Huge win for Boeing in union vote

Feb. 15, 2017, (c) Leeham Co.: It wasn’t even close: 74% percent of the Boeing hourly touch-labor workers at the 787 plant in North Charleston (SC) voted against the International Association of Machinists to represent them.

It’s a humiliating defeat for the IAM that will have negative repercussions for IAM 751 in the Seattle-Everett (WA) area.

Boeing will be able to continue to hold non-union Charleston over Seattle’s IAM when it comes time to select the site for the New Mid-range Airplane (NMA) for the Middle of the Market sector. LNC calls this the 7M7.

Program launch for the NMA is widely expected next year. Site selection could come next year or in 2019.

IAM 751’s contract goes through 2024. Boeing will no doubt, as it has in the past, hold out assembling the 7M7 in Everett in exchange for more contract concessions and extending the contract beyond 2024.

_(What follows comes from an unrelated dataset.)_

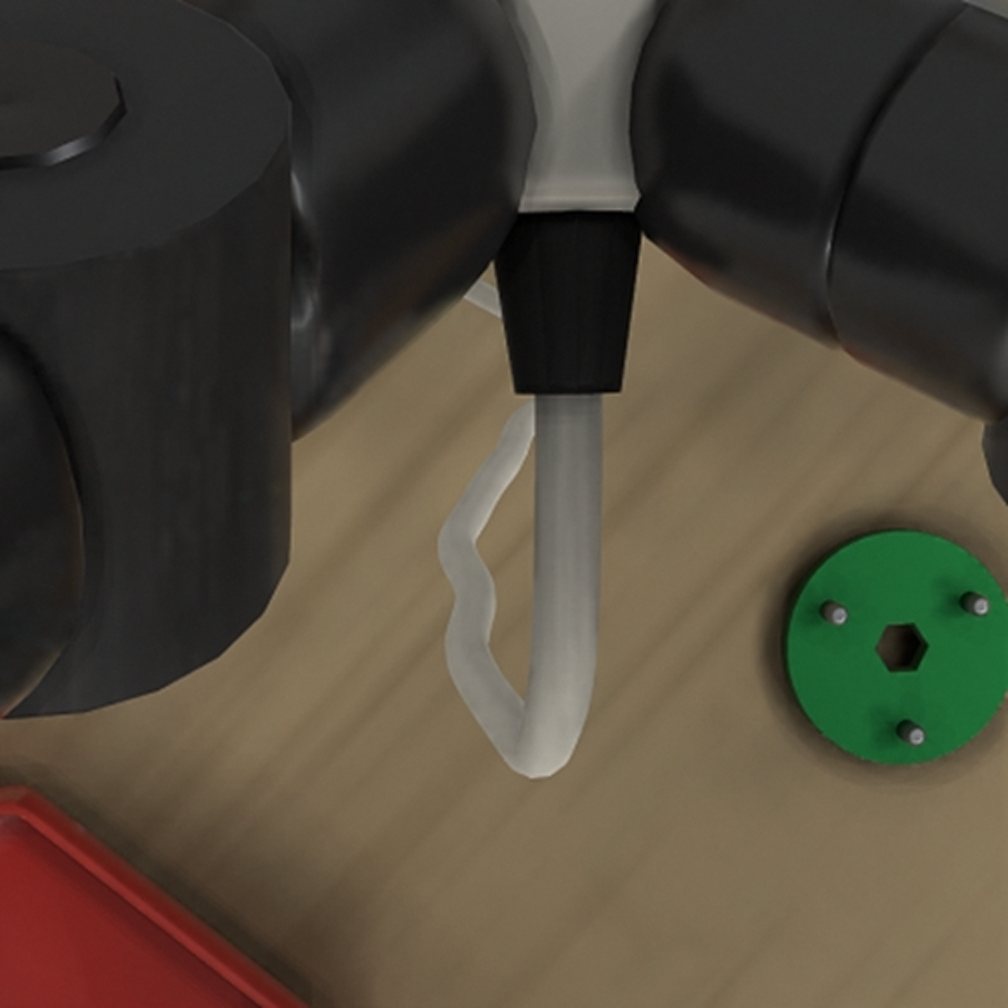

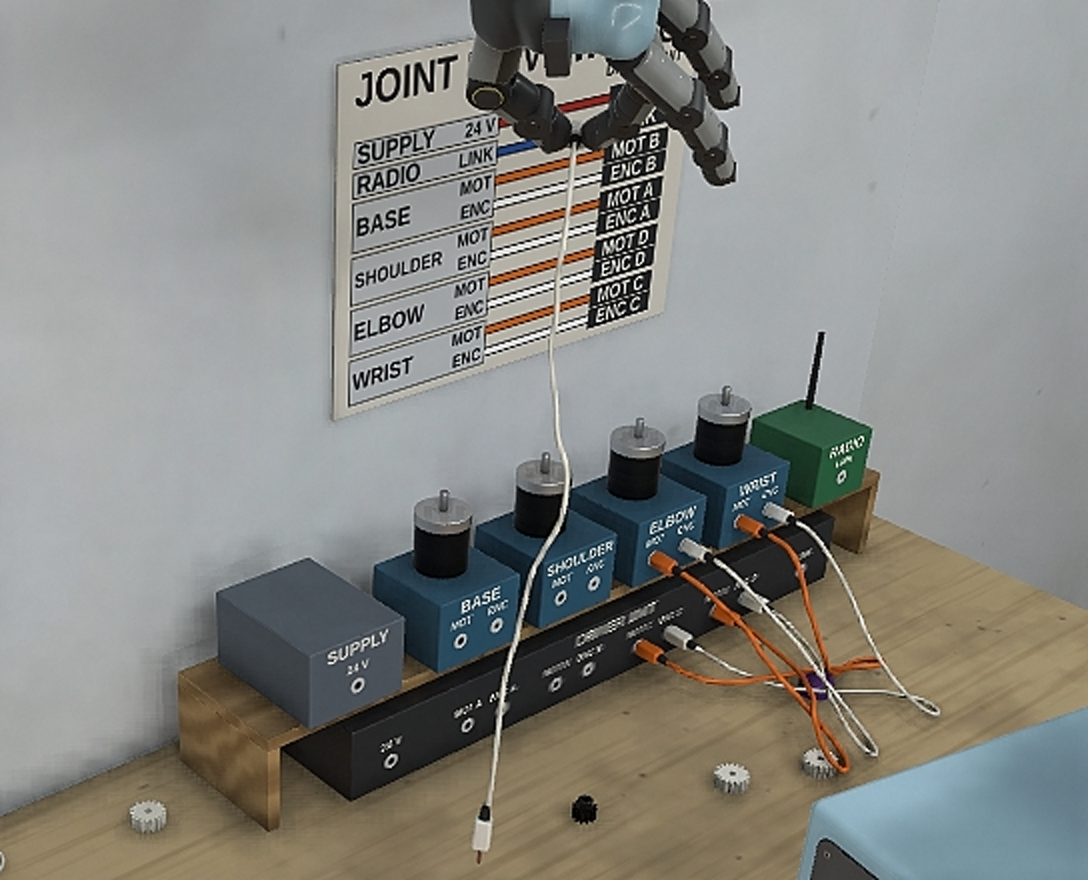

Boeing will certainly ask Washington State for more incentives as well. Regardless, Boeing will compete the site across the US.

Boeing’s statement is below.

Boeing South Carolina Teammates Reaffirm Their Choice to Stay Union Free

NORTH CHARLESTON, S.C., Feb. 15, 2017 — Teammates at Boeing [NYSE:BA] South Carolina (BSC) have voted to reject the International Association of Machinists’ (IAM) attempt to unionize the site. A total of 2,828 teammates of the approximately 3,000 eligible to vote cast ballots, with 74 percent (2,097) voting in support of the company.

“We will continue to move forward as one team,” said Joan Robinson-Berry, vice president and general manager of BSC. “We have a bright future ahead of us and we’re eager to focus on the accomplishments of this great team and to developing new opportunities.

“Friday we will mark the most recent incredible accomplishment in the proud history of the BSC team with the rollout of the first 787-10,” said Robinson-Berry. “It is great to have this vote behind us as we come together to celebrate that event.”

15 Comments on “Huge win for Boeing in union vote

  1. Would more dreamlifters be needed for a widebody 7m7 to handle shipping wing sets from Washington? Termination of the 747 line could actually accelerate the need to figure this out?

    • “Would more dreamlifters be needed for a widebody 7m7 to handle shipping wing sets from Washington?”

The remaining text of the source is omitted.